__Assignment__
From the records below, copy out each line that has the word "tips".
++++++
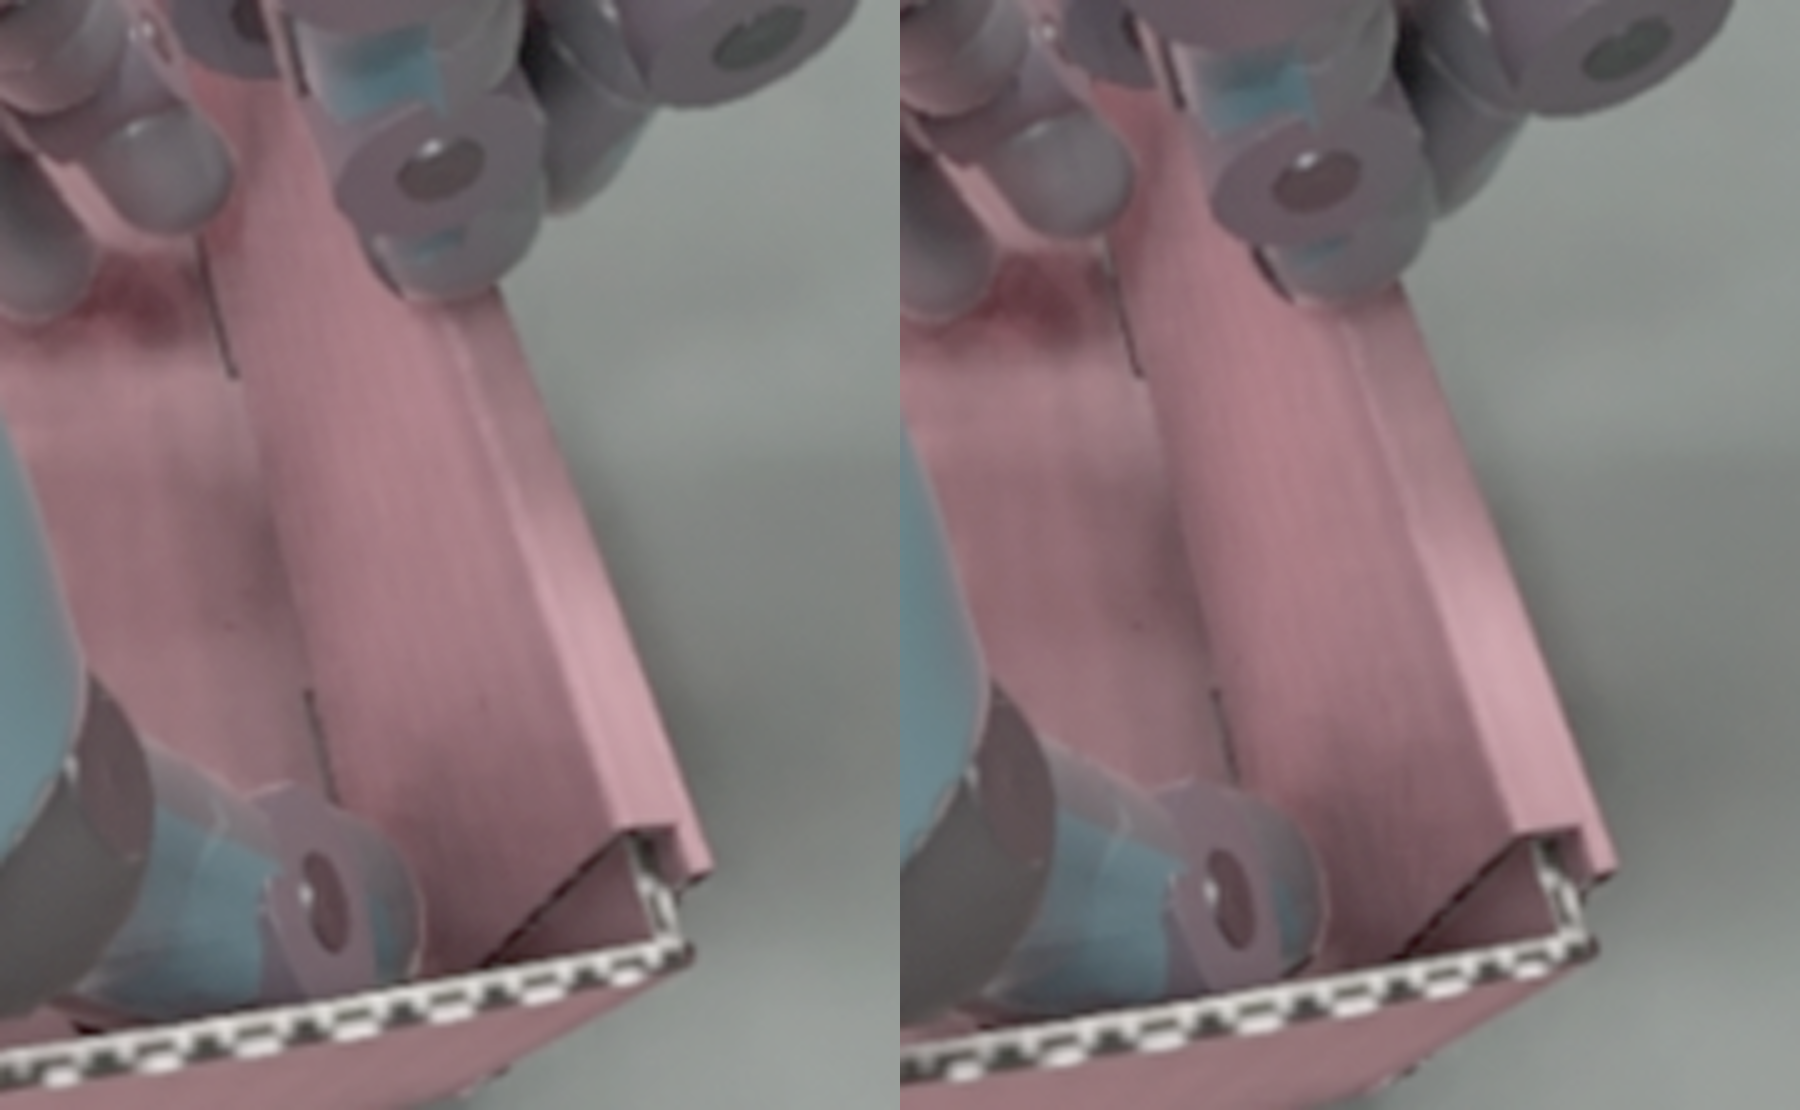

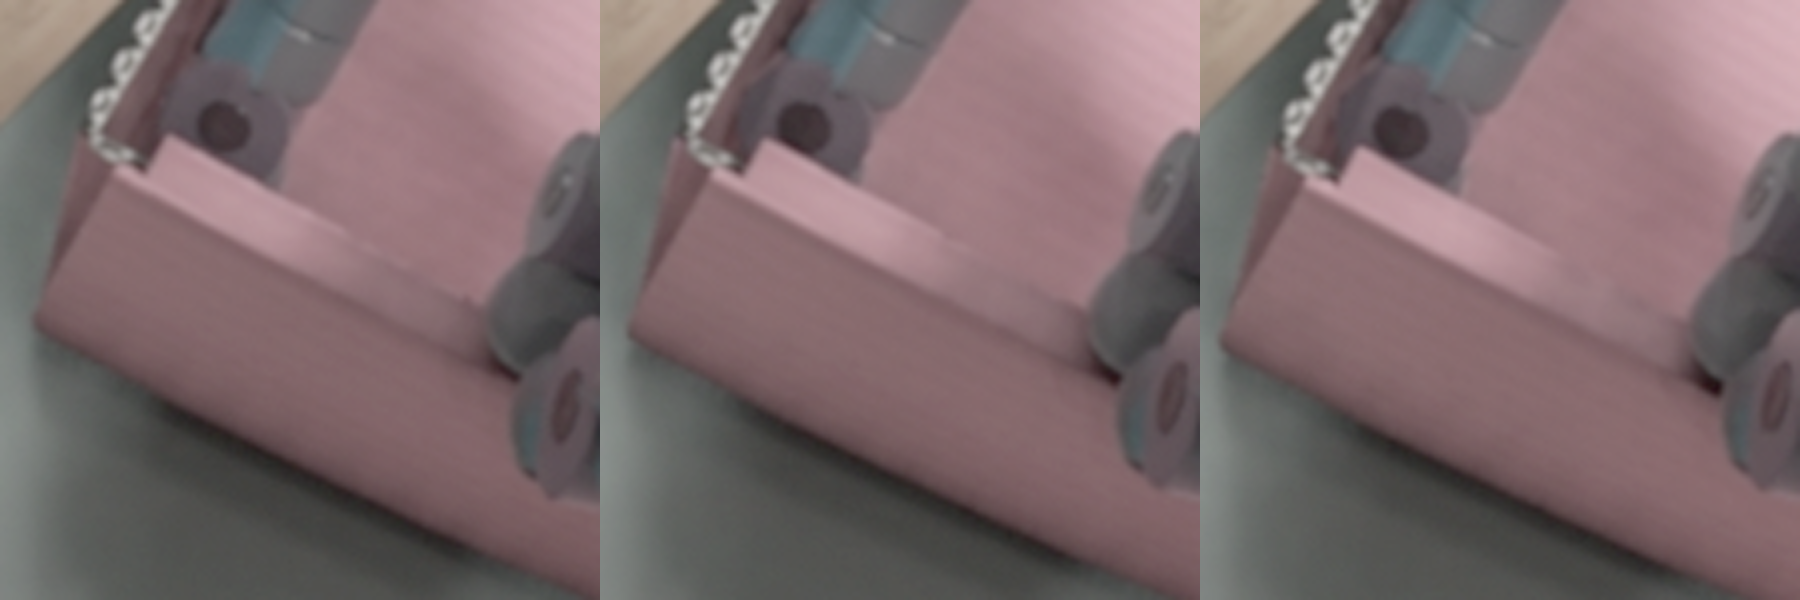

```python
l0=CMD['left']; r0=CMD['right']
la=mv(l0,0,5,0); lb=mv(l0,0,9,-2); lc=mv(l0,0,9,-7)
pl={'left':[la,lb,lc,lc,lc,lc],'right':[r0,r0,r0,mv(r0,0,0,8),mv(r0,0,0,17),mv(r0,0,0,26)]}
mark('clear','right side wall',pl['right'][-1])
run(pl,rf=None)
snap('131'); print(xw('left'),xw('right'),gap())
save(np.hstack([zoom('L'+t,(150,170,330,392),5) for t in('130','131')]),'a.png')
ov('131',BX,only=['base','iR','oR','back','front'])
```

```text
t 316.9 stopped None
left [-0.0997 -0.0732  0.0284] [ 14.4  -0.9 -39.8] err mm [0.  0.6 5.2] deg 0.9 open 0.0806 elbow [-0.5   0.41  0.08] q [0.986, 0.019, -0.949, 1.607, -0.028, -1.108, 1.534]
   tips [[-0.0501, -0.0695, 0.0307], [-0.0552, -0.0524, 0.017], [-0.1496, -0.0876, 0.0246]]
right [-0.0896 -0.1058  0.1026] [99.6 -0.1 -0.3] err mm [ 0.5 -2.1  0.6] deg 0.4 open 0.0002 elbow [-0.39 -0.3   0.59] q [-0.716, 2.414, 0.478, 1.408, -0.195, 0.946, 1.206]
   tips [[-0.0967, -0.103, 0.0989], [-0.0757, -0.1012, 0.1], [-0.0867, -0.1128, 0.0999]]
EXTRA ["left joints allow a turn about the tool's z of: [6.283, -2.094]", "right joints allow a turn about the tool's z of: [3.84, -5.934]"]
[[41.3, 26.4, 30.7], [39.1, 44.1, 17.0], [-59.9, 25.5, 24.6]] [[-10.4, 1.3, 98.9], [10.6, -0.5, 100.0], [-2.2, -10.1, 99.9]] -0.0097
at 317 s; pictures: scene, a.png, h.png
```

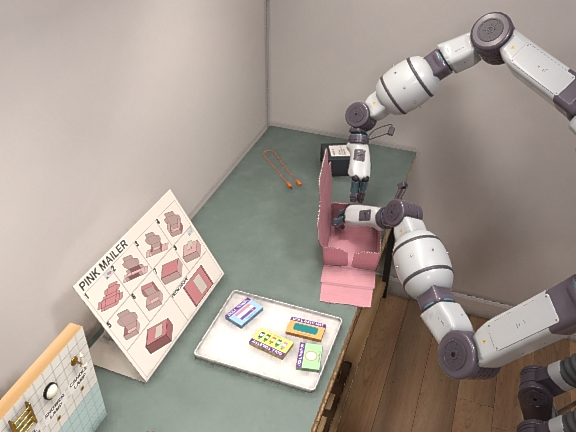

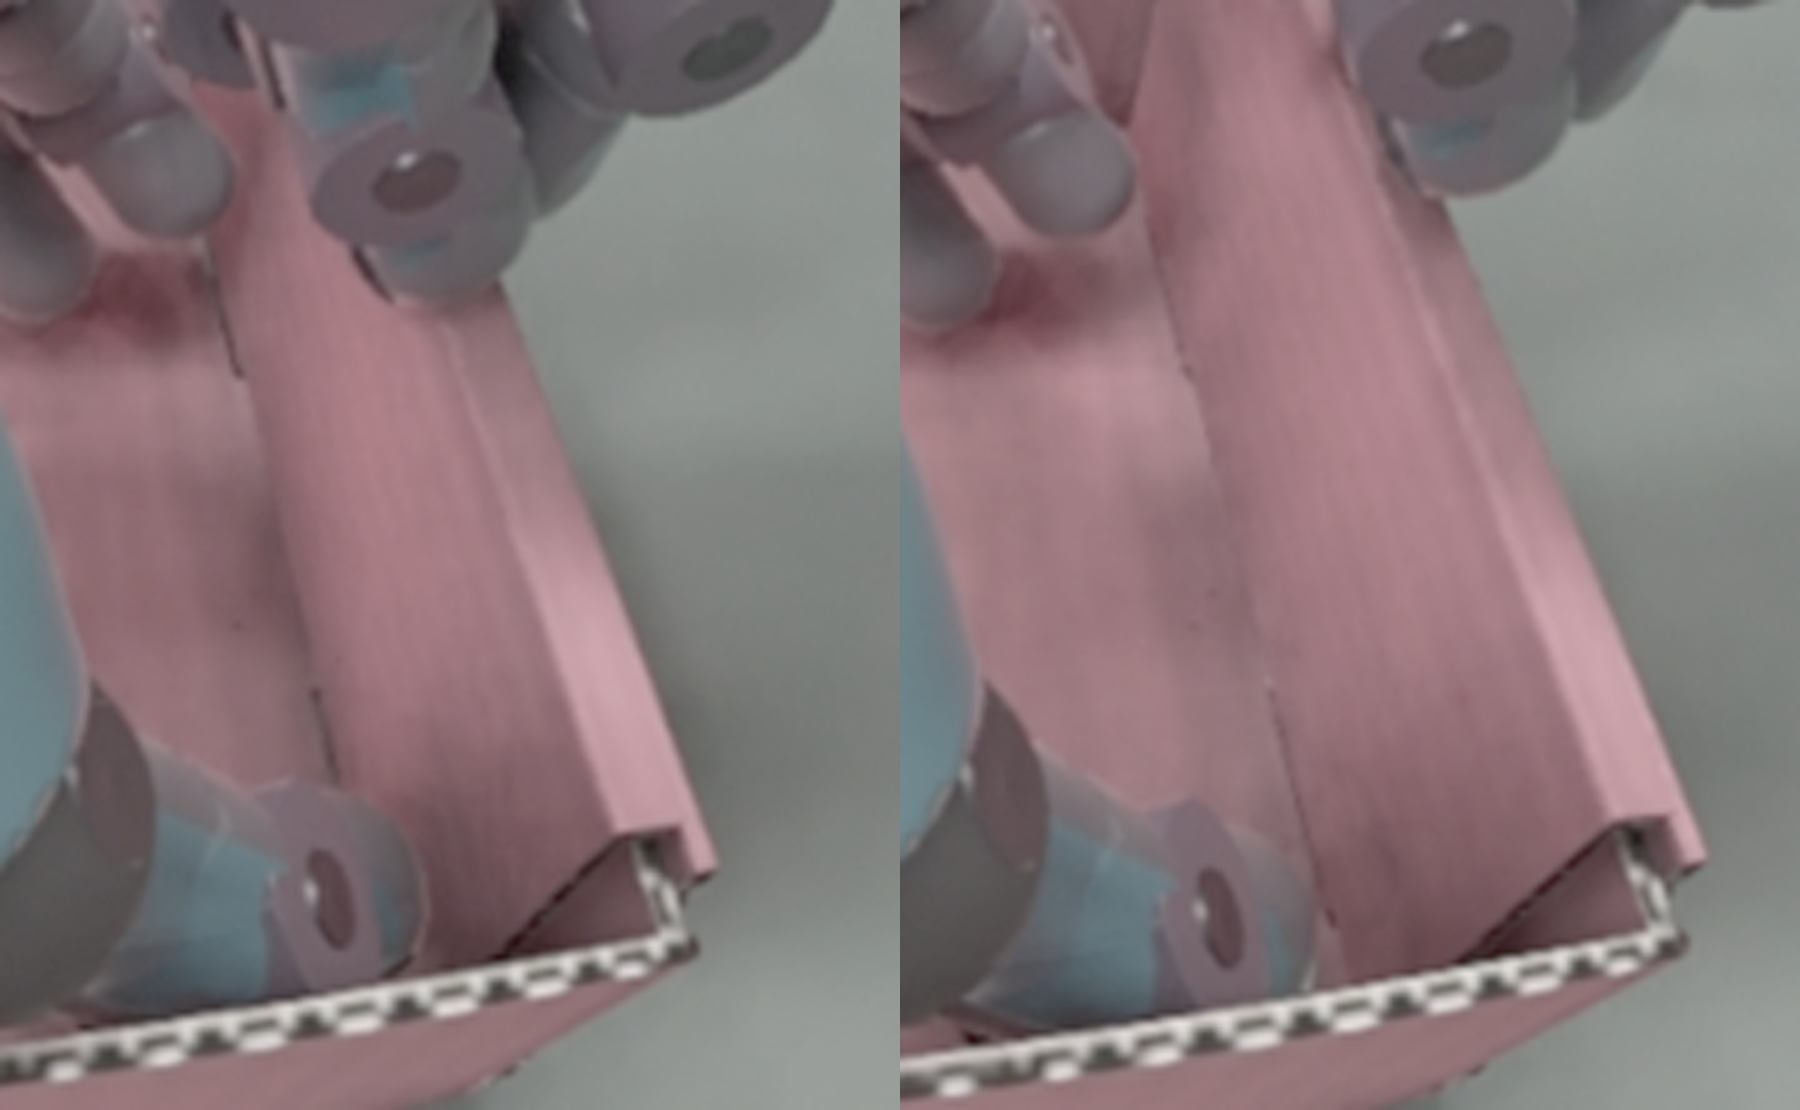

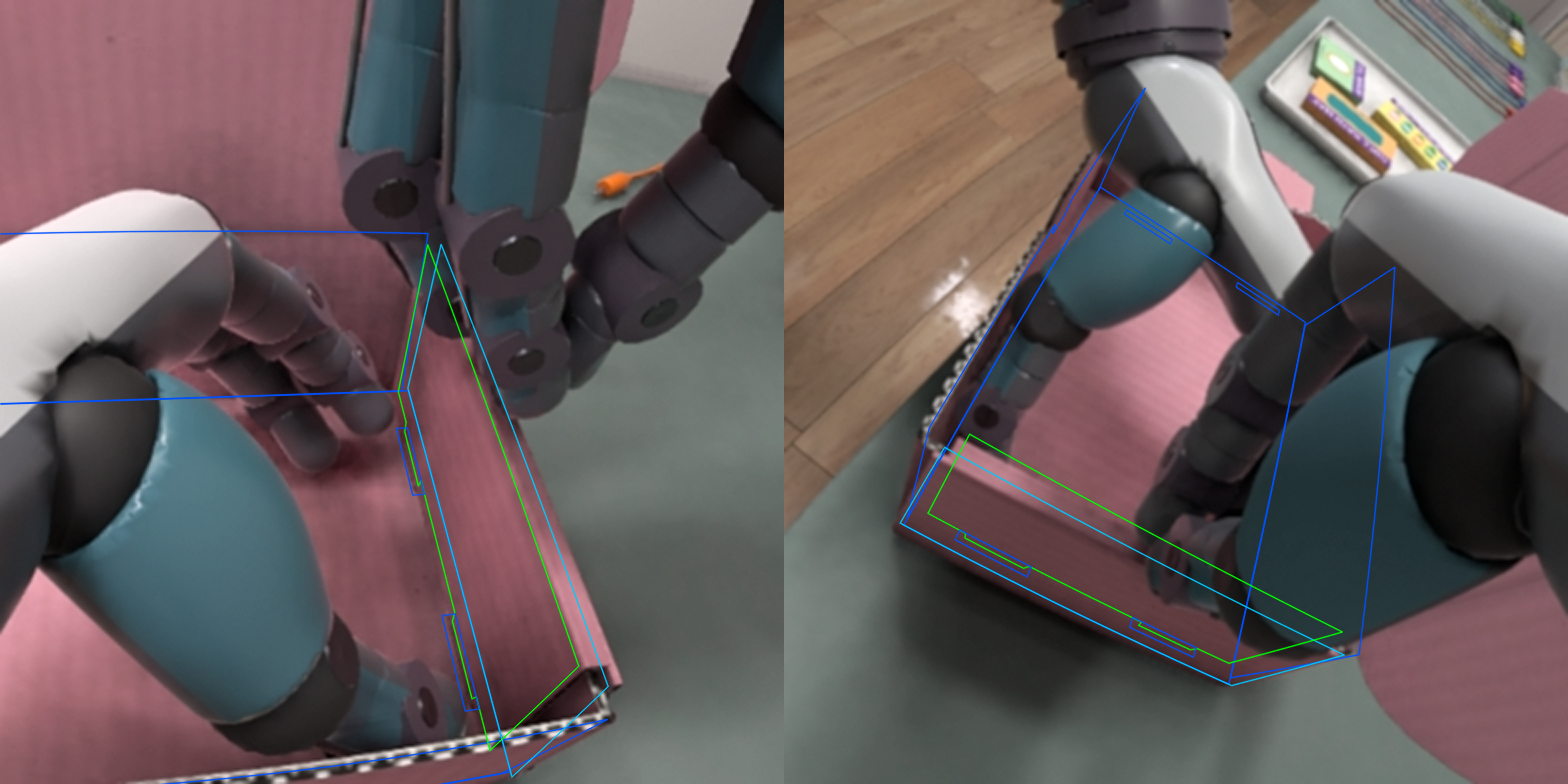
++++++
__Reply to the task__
   tips [[-0.0501, -0.0695, 0.0307], [-0.0552, -0.0524, 0.017], [-0.1496, -0.0876, 0.0246]]
   tips [[-0.0967, -0.103, 0.0989], [-0.0757, -0.1012, 0.1], [-0.0867, -0.1128, 0.0999]]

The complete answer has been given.